Les marchés de défense ou de sécurité sont couverts par les dispositions des livres I et III de la deuxième partie législative et des livres I et III de la deuxième partie réglementaire du code de la commande publique.

À noter : certains marchés publics de défense et de sécurité sont visés par le livre V du code de la commande publique, relatif aux « autres marchés publics » (article L2515-1). Il s’agit de marchés très sensibles ayant trait à la protection des intérêts essentiels de sécurité de l’État (terrorisme, contre-espionnage etc). Ces marchés ne sont soumis qu’aux disposition suivantes du code :

  • délais de paiement,
  • sous-traitance,
  • résiliation du contrat,
  • règlement à l’amiable des litiges,
  • maîtrise d’ouvrage publique.

Champ d’application

Ces marchés ont nécessairement un (ou plusieurs) des objets suivants (article L1113-1) :

  • La fourniture de matériel de guerre (munitions, armes etc.),
  • La fourniture d’équipements destinés à la sécurité comportant des supports ou informations sensibles,
  • Les travaux, fournitures et services liés aux équipements visés au point précédent,
  • Les travaux et services ayant des fins spécifiquement militaires ou des travaux et services destinés à la sécurité et nécessitant des informations sensibles.
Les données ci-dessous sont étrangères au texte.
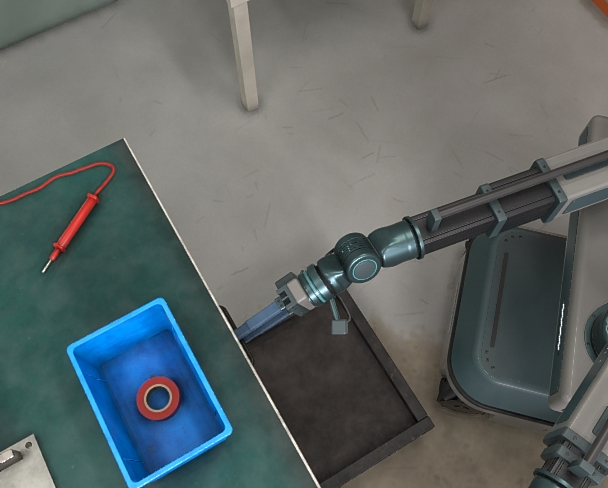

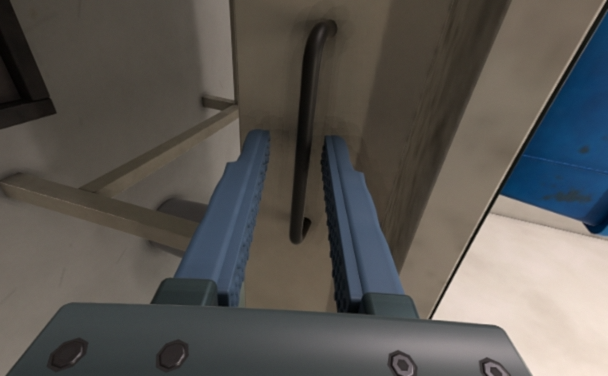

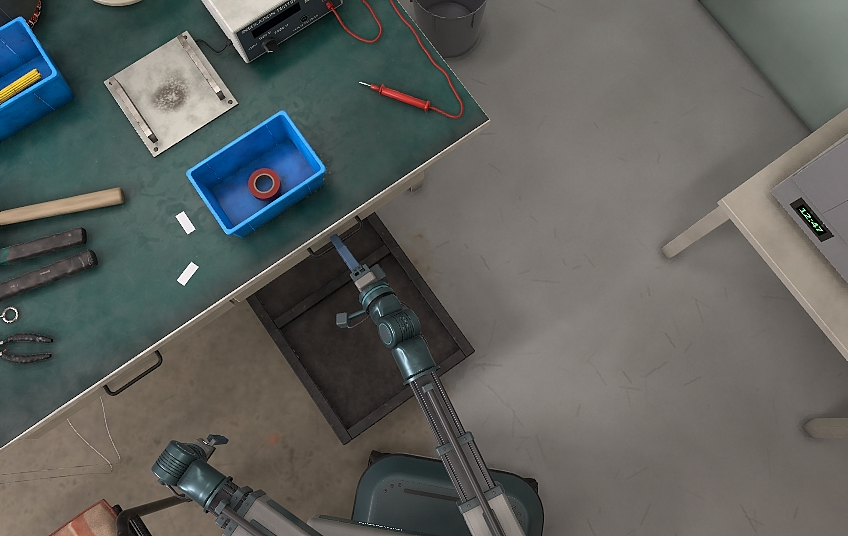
Si l’objet d’un marché entre dans le champ d’application des marchés de défense et de sécurité alors l’acheteur a l’obligation de suivre la procédure relative à ce type de marché.

De plus, ils sont réservés à certains acheteurs (Etat et établissements publics de l’état : article L1113-1),

Régime de passation

Si ces contrats doivent respecter les grands principes de la commande publique, il existe des adaptations notables du régime général.

D’emblée, il faut souligner qu’il n’y a pas application du principe de l’allotissement obligatoire pour les marchés de défense ou de sécurité (article L2313-5).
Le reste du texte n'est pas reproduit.